= António Sérgio =

Portuguese educationist, philosopher, journalist, sociologist and essayist (1883 - 1969)

António Sérgio de Sousa (September 3, 1883 - February 12, 1969) was an influential educationist, philosopher, journalist, sociologist and essayist from Portugal.

==Background==
He was the only son and representative of António Sérgio de Sousa (October 22, 1842 - Lisbon, Portugal August 18, 1906) - only son and representative of the 98th Governor-General of Portuguese India, 64th Governor of Angola, 59th Governor of Macau and 1st Viscount of Sérgio de Sousa -, and second wife (m. India, Bombay, Church of Our Lady of the Glory of Mazagão, October 22, 1879) Ana Maria Henriques de Brito (Pondá, Novas Conquistas, Goa, July 23, 1855 - Lisbon, Portugal, January 23, 1948).

Sérgio was an important intellectual, thinker, and Portuguese politician. Born in Damão, India he was influenced by the contact with different cultures. He lived many years in Africa, becoming a cosmopolitan character because, following a family tradition, he studied at the Military College, in Lisbon, Portugal completing the course of the Navy of War, after which he traveled to Cape Verde and Macao, China. He left the Navy with the establishment of the Republic in 1910. Sérgio did not consider the issue of republic versus monarchy important. For him, the economic progress and welfare of Portugal was more significant. He spoke about "socialism", although this was not connected with "Marxist socialism". Sérgio was located in a social democratic political line, admiring England, a position similar to the one adopted by the countries of Scandinavia and their Social-Democratic Parties. Sérgio died in Lisbon, Portugal.

==Culture==
He was a personal friend of Adolphe Ferrière, Claparède and Paul Langevin - the doctoral advisor of Louis de Broglie (Nobel Prize for Physics in 1929); he was teacher, including at the University of Santiago de Compostela (in 1933) and, by all this, influenced characters as his friend Barahona Fernandes - one of the most distinguished Portuguese psychiatrists - the architect Raul Lino, the Educator Rui Grácio and Mário Soares. One may consider him as an "Educator of Generations". He was Minister of "Public Instruction" for two months and ten days in the government of Alvaro de Castro (1923-12-18 to 1924-02-28).

==Political action==
He was a permanent political opponent of the regime of António de Oliveira Salazar, which lasted from 1926 to 1974. He was also linked to the foundation of the Portuguese Socialist Party and to the Humberto Delgado candidacy of the Presidential Elections of 1958. (Humberto Delgado was later murdered by the PIDE, political police of "Salazarism"). Sérgio was arrested in 1910, 1933, 1935, 1948 and 1958. And about this he thought (and wrote) that it was in prison he found the true "national unity" - to oppose the military dictatorship, first, and then Salazar.

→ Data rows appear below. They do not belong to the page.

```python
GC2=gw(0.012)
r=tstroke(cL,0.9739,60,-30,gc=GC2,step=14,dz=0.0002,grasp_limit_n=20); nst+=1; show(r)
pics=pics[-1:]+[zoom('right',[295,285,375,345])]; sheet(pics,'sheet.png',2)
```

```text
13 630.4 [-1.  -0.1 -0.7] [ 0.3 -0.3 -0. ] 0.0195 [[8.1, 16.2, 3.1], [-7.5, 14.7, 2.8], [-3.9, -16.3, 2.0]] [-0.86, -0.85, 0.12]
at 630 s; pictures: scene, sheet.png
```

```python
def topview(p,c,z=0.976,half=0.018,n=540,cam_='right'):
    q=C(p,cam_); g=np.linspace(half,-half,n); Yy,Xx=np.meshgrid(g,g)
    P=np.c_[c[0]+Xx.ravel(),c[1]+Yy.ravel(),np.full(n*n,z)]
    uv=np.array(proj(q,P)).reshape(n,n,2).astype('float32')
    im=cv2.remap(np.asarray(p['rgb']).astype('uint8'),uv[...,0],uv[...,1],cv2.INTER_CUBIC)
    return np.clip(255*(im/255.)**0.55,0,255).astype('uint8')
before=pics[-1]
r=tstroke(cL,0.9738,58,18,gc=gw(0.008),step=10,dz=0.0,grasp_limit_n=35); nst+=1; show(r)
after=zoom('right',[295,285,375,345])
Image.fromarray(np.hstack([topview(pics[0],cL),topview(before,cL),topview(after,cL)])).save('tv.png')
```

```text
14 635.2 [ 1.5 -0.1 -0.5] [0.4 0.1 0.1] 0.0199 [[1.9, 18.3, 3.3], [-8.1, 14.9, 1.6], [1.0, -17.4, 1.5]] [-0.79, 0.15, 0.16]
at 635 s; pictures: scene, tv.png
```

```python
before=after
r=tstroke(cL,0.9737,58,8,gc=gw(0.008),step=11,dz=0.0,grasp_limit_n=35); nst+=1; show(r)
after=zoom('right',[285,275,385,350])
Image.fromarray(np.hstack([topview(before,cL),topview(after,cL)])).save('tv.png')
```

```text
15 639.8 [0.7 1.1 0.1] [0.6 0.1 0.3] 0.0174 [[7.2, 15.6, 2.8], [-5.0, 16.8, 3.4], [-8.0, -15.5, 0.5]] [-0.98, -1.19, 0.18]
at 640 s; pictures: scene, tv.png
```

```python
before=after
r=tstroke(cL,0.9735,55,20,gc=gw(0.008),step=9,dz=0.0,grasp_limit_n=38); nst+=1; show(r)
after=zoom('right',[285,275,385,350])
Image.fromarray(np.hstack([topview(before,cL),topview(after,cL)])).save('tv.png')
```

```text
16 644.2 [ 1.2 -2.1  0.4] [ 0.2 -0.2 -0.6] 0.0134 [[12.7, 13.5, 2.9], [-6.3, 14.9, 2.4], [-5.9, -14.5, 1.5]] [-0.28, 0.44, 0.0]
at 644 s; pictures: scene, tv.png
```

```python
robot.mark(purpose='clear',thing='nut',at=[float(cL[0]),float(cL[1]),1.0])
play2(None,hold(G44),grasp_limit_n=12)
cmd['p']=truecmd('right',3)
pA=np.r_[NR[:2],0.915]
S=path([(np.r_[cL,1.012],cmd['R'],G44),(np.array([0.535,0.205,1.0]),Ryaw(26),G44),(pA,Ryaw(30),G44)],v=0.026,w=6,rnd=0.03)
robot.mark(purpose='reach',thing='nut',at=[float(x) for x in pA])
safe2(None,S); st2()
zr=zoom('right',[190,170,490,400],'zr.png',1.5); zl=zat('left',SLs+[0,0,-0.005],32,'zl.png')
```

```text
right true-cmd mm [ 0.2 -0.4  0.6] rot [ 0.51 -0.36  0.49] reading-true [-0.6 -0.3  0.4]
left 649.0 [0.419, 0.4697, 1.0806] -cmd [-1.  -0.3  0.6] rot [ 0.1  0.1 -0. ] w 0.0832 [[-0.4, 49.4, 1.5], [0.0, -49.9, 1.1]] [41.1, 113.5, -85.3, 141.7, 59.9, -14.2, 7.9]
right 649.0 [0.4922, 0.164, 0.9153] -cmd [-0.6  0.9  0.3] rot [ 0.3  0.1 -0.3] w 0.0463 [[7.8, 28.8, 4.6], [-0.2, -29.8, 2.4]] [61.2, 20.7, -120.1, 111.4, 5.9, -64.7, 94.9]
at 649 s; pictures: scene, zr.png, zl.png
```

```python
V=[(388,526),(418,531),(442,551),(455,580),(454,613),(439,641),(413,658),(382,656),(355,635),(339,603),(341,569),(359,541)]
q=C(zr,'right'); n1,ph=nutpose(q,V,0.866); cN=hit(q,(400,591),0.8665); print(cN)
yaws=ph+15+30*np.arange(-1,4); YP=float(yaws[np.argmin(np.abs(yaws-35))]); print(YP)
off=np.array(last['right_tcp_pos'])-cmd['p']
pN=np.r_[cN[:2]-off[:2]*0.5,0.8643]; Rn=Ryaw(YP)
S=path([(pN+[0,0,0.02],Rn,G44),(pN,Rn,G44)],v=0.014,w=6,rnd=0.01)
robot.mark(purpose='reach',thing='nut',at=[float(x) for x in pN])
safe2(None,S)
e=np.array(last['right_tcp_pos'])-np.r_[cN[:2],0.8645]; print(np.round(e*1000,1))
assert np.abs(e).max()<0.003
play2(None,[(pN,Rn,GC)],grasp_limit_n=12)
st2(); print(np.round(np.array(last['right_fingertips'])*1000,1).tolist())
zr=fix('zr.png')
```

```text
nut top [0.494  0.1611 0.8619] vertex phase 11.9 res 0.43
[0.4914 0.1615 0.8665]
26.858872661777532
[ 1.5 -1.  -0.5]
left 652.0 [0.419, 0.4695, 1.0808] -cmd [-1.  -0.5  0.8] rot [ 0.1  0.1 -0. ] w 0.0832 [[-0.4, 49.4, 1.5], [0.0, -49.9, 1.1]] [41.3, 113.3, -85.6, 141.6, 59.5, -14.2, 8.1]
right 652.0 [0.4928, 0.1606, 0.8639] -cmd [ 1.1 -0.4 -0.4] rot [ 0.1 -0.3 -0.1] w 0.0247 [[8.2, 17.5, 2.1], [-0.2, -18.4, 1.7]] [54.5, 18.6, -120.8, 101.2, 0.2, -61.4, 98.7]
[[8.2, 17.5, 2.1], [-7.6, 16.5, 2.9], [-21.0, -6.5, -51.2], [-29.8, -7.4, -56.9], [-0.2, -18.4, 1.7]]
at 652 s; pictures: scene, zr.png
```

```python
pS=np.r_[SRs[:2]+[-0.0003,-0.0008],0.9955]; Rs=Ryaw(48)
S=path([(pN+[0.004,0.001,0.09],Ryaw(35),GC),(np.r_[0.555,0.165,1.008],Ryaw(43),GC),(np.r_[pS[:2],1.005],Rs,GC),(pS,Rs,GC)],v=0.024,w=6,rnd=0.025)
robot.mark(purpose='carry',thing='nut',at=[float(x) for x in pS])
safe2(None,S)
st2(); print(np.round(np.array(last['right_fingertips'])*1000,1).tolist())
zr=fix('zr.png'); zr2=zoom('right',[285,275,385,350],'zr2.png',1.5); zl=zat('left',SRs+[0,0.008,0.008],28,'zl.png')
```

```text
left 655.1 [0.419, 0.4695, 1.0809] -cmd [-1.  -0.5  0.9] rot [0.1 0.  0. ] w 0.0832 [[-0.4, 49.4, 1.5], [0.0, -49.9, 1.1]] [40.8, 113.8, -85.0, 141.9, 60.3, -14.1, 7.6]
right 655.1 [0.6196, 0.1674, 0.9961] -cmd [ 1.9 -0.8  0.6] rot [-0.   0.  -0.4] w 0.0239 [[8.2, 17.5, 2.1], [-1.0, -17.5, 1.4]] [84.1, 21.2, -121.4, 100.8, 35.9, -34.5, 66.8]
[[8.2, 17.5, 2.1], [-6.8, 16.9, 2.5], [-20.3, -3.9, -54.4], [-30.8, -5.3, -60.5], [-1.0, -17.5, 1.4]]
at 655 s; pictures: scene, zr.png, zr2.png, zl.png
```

He left an enormous work on Education, Epistemology, Culture, History and Politics, especially in his Essays. Most of the political activity of Sérgio is always compatible with its theoretical aspect - the linking of democracy and freedom as means for Education and Culture. He was also important for his contribution to the introduction of Cooperatives in Portugal.

"The essential principle of democracy is never trust in those who are in the Govern" he wrote. His work influenced many important younger Portuguese, men of culture, science or politics.

==Family==
He married in Lisbon, São Mamede, at the Chapel of the Nunciature, on June 14, 1910, to Luísa Estefânia Gerschey da Silva (Lisbon, September 4, 1879 - Lisbon, Lapa, February 29, 1960), daughter of Manuel José da Silva (Lisbon, Mártires, August 4, 1854 - July 23, 1932), a natural son of one of the brothers of the 1st Viscount and 1st Count of Ribeiro da Silva and of Italian and English descent, and wife German Maria Estefânia Gerschey (Lisbon, Alcântara, November 30, 1859 - 1959), without issue.